LONDON, 31 October 2004 — The tour around the battlefield of Gettysburg finishes at a copse known as the “High Water Mark of the Confederacy.” Among these rolling Pennsylvanian hills the Union forces of the North staved off a final, heroic charge by 12,000 Southern troops in 1863. From that moment, the Confederate cause was doomed.
On Tuesday, the quintessential Yankee, John Kerry, hopes to deliver a similar knockout blow to the ambitions of born-again southerner George Bush. Pennsylvania is again a battleground. Across its cities and farmland an ideological struggle between North and South is being played out.
Neighborhood by neighborhood, the divisions are apparent in Kerry-Edwards and Bush-Cheney placards jostling for space on lawns. Since 2001 the president has visited this state more than three dozen times; Kerry over 20 times since March alone. Last week he brought Bill Clinton.
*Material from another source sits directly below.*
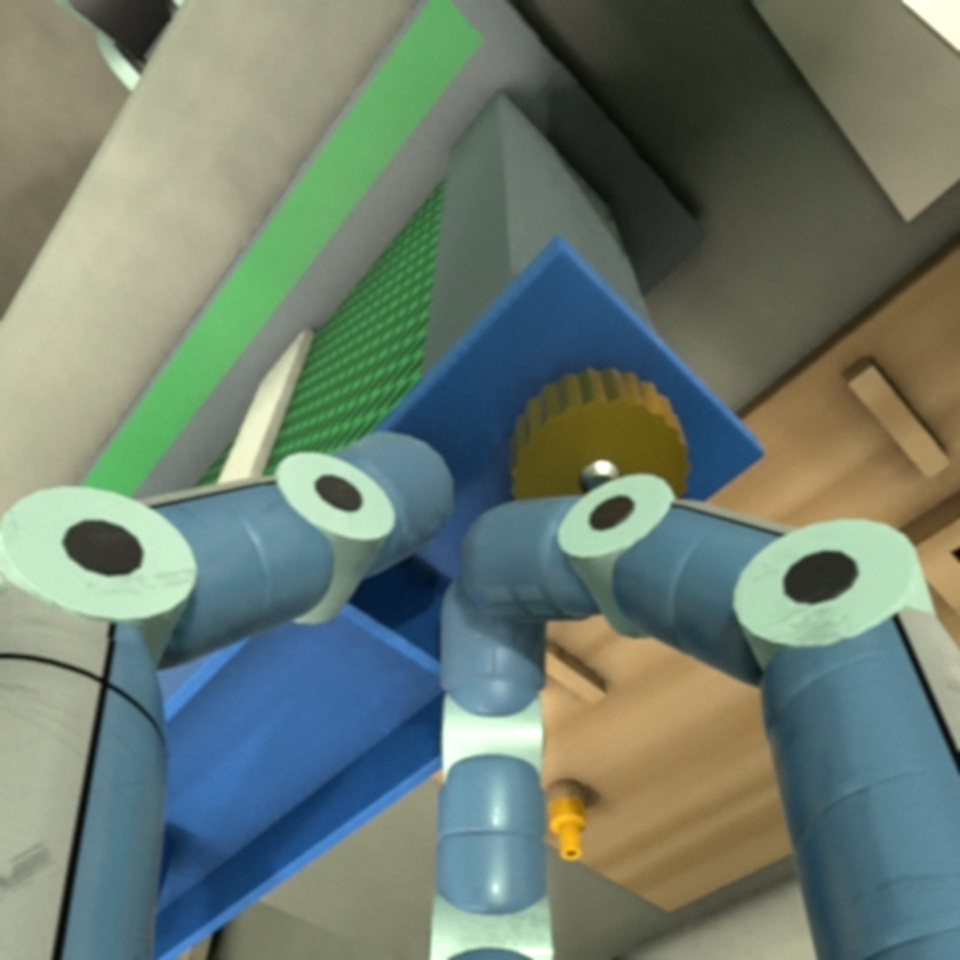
The ferocity of this election has reignited America’s simmering cultural divide. Pundits now split the country not between Confederates and Unionists, but between red (Republican) and blue (Democrat) states. Red-state inhabitants believe in God, guns and marriage, blue-state citizens in science, secular politics and social liberalism. It is no surprise that, outside of Iraq, the hot-button issues of this election focus on such controversies as stem-cell research, abortion, and gay marriage rather than deficits and health care.
Much of this can be traced to Bush. Elected as “a uniter, not a divider”, committed to compassionate conservatism, he pushed a ruthlessly partisan agenda. He has packed his Cabinet with zealots and spurned bipartisan initiatives, including the recommendations of the independent 9/11 Commission. The result is a nation at loggerheads.
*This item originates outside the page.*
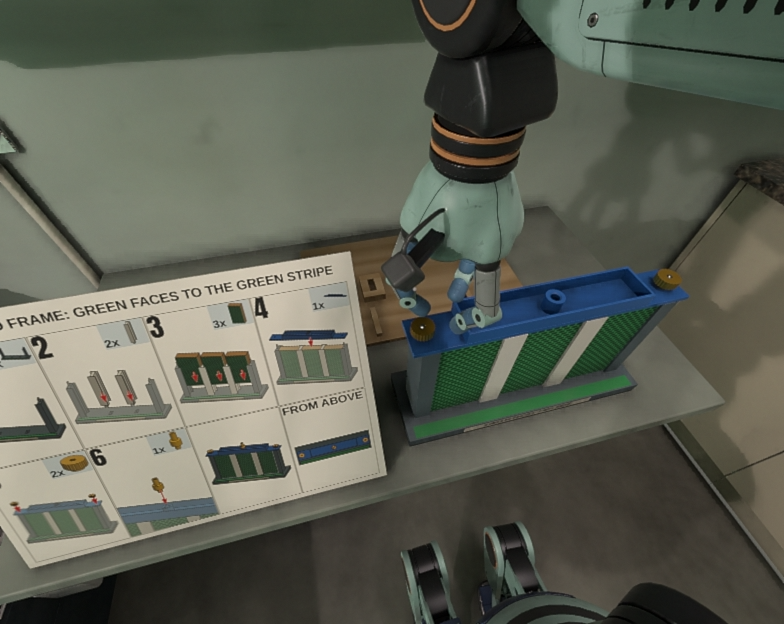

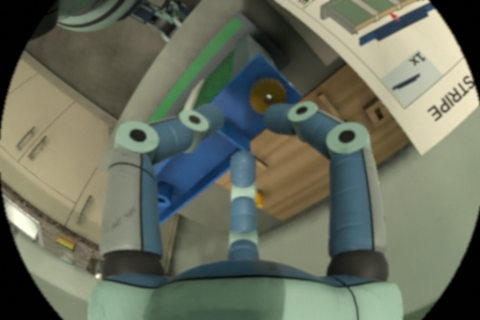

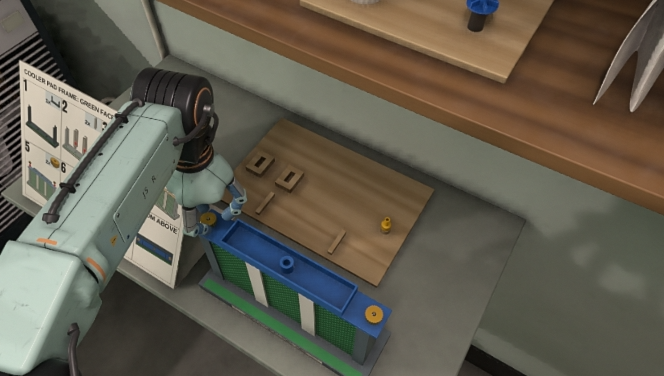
Pennsylvania provides a microcosm of this ugly divide. It combines liberal Philadelphia with de-industrializing Pittsburgh and a conservative rural heartland. Al Gore won the state by a whisker in 2000, but many conservative Democrats are drawn to Bush’s faith-and- family rhetoric. Success will lie in Philadelphia’s sprawling suburbs, where Kerry has an edge. Bush, on the other hand, is courting the large Amish community.
At the national level, polls put neither candidate outside the margin of error. One of the favorite scenarios among Democrats is for Kerry to take the Electoral College, while Bush wins the popular vote. The probability of a dead heat in the college of 269-269 is minimal, but what is more likely is the election count descending into legal chaos. Some 20,000 lawyers stand ready as Democrats try to right Gore’s wrong with a barrage of lawsuits. Yet the Bush machine, headed by James Baker, has never been one to give up power lightly.
The real, lasting damage of such internecine strife is a collapse of faith in the institutional fabric. This election is likely to produce a record turnout, but if people feel their vote doesn’t count they quickly lose trust in the system of governance. If there are repeated allegations of fraud or the electoral process reverts to the appointed judges of the US Supreme Court, then the constitutional machinery will face allegations of illegitimacy.
The very process of effective administration could be in jeopardy. The party hostilities generated by this election mean that the man who wins will find it almost impossible to deliver a mandate, particularly in the case of Kerry who would probably face a Republican Congress and a revengeful right. Alternatively, Capitol Hill Democrats would not make the same mistake of cooperating with Bush as they did in the early days of his presidency.
It was precisely to banish such political division that Abraham Lincoln traveled to Gettysburg four months after the July 1863 battle. In the cemetery where tens of thousands soldiers lay, he delivered his famed address championing “government of the people, by the people, for the people”. But what Lincoln stressed was neither North nor South, Confederacy nor Union, but the wholeness of the nation. That national unity of purpose, which delivered so much of America’s greatness during the 20th century, will this week be tested as rarely before.
— Tristram Hunt is a visiting professor at Arizona State University.